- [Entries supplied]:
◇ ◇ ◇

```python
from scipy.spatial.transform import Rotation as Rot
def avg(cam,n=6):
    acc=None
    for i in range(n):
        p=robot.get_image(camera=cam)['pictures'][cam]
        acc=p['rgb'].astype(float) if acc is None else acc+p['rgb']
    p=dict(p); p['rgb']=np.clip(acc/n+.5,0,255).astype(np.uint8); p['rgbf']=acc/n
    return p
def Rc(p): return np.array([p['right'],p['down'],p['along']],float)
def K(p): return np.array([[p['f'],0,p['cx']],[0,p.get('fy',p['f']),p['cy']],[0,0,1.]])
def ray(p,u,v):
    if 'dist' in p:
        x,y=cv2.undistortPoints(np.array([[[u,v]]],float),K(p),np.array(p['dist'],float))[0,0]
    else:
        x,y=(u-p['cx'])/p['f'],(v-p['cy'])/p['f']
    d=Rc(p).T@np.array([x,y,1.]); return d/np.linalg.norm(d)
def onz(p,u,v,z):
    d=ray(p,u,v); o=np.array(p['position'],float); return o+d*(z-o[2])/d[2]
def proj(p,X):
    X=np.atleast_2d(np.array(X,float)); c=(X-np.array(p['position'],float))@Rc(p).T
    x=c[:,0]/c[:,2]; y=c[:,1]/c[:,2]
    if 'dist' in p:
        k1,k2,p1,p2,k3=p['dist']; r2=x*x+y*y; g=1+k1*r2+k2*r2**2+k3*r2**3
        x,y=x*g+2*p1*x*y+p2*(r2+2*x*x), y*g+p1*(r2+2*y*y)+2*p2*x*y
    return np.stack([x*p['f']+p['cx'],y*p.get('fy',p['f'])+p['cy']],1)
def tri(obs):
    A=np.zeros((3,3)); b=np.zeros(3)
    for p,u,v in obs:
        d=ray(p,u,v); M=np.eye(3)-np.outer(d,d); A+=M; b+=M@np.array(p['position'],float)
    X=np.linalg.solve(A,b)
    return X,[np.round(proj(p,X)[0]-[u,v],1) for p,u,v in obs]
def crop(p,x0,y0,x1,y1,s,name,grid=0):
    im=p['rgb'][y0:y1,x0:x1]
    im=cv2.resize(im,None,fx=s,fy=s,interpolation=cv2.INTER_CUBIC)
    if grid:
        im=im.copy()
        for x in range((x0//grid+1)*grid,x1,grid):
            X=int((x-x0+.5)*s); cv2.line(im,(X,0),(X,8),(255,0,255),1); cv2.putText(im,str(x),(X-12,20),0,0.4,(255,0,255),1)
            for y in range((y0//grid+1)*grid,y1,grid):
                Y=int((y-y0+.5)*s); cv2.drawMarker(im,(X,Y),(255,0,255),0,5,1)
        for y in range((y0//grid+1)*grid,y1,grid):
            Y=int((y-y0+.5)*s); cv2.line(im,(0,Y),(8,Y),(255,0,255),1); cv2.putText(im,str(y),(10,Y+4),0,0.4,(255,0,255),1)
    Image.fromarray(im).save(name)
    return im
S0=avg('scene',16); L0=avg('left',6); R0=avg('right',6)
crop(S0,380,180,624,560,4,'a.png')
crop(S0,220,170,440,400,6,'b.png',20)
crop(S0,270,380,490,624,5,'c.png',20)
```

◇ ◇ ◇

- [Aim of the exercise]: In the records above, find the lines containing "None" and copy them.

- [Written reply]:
    acc=None
        acc=p['rgb'].astype(float) if acc is None else acc+p['rgb']
    im=cv2.resize(im,None,fx=s,fy=s,interpolation=cv2.INTER_CUBIC)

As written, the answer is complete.